The Elks Lodge in Nashville, Tenn., is located on Jefferson St, building photo taken Friday, July 15, 2022.  once knowns as the Club Baron, a historical building where well-known performers use to play in.

Some artifacts to be displayed include:

  • Johnny jones' Gibson ES-345 electric guitar and Lab Series L7 amplifier in the later part of his career. The blues guitarist performed in the house band on "Night Train" and "The!!!!Beat" and influenced Jimi Hendrix in the early 1960s.
  • Letter sent by blues singer Bessie Smith to Hatch Show Print in 1927, accompanied by a photograph to use for designing her posters.
  • Etta James-signed cover of "Etta James Rocks the House"
  • Three-piece suit worn onstage by vocalist and bandleader Jimmy Church. A Nashville native who recorded with an R&B group while still in high school, Church was regularly featured on television shows "Night Train" and "The!!!!Beat."
  • Bobby Hebb's spoons used as percussion instruments and his Gibson JS-200 guitar. The Nashville native wrote and recorded the million-selling crossover hit "Sunny" and performed on the Grand Ole Opry in the early 1950s as a member of Country Music Hall of Fame member Roy Acuff's band.
  • Hand-painted bandstand used by star saxophonist and bandleader Hank Crawford in the 1960s.
  • Several original Hatch Show Print posters from the 1950s and 1960s advertising appearances by Gene Allison, Earl Gaines, Little Willie John, Jackie Shane, Joe Tex and others.
  • A scrapbook of vintage photographs belonging to Nashville entertainer Frank Howard.
Jimmy Church is a living legend from the Jefferson Street music scene, which thrived between the 1940s and 1970s.
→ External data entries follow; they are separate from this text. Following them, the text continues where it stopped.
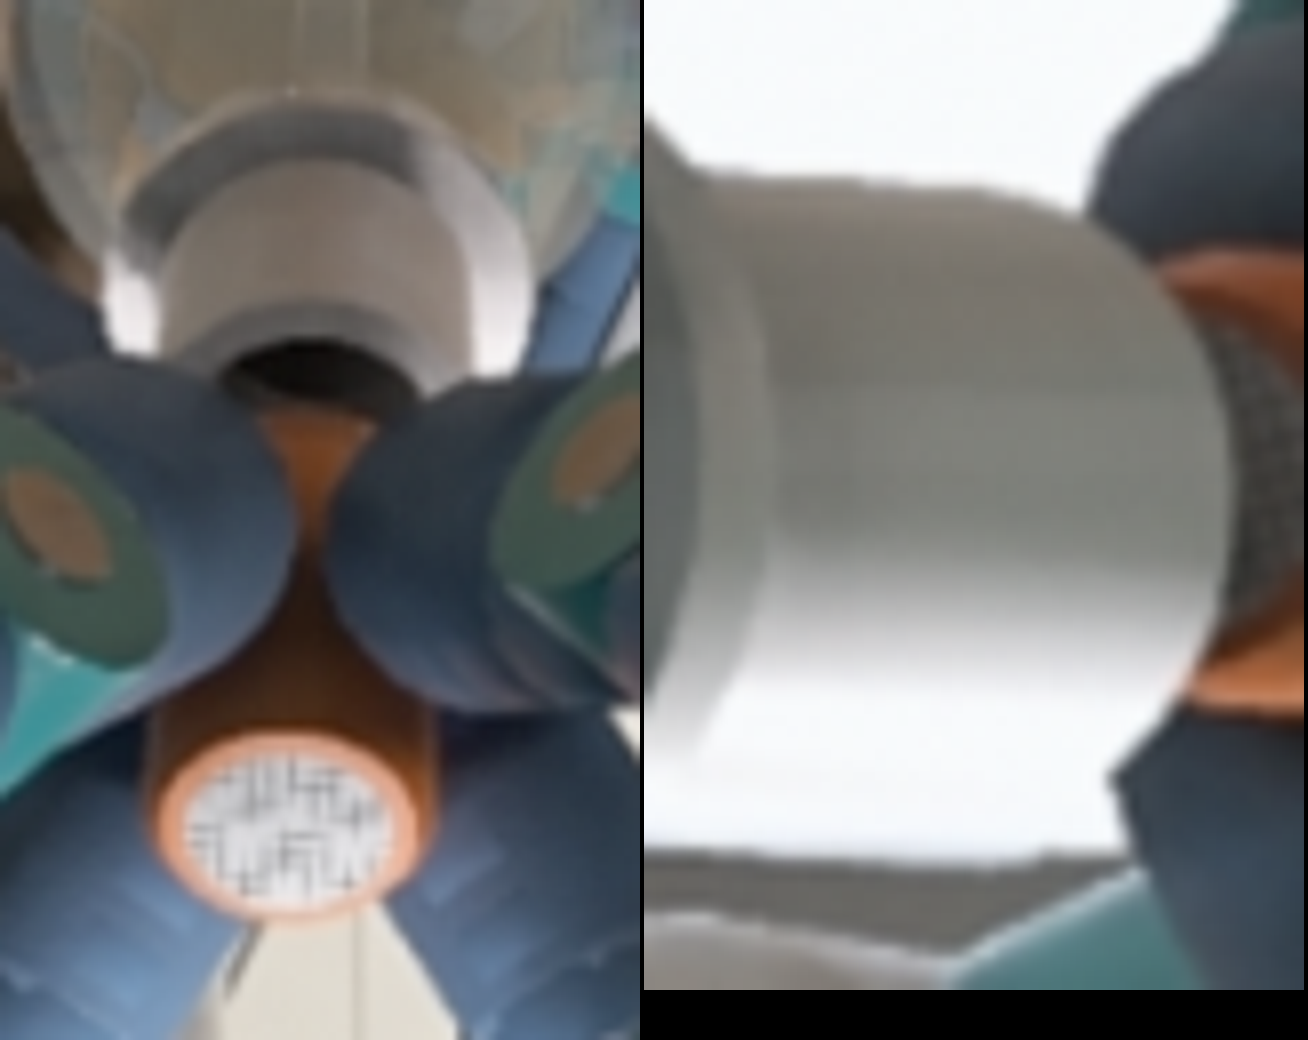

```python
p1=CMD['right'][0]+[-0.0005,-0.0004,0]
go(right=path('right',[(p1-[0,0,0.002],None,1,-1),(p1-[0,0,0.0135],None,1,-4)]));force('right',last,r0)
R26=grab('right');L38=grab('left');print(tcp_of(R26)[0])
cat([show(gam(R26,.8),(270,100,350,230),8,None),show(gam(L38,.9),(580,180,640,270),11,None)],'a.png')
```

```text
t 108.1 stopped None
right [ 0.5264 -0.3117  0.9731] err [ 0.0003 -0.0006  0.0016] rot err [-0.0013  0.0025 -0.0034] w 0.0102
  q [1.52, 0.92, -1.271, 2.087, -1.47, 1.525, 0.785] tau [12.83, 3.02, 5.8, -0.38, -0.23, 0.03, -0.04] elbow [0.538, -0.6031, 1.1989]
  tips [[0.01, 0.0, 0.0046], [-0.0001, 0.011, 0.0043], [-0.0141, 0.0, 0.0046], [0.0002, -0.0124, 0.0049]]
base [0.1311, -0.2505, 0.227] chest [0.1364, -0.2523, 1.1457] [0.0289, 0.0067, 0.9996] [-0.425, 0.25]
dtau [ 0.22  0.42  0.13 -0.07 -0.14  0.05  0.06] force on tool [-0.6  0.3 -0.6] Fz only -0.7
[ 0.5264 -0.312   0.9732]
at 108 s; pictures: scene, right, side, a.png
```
Where can the Country Music Hall of Fame and Museum's exhibition book be purchased?

The exhibition is supplemented by a newly published companion book and an opening weekend program examining the influential television show "Night Train." The book includes a foreword by Frank Howard and explores the themes and stories in the exhibit. It also features over 100 photographs and descriptions of classic R&B records cut in Nashville.

The book is now available to preorder on the museum's website and will be available to purchase in the museum's store or on its website on Apr. 26. Through a distribution partnership with the University of Illinois Press; it will also be available in bookstores nationwide.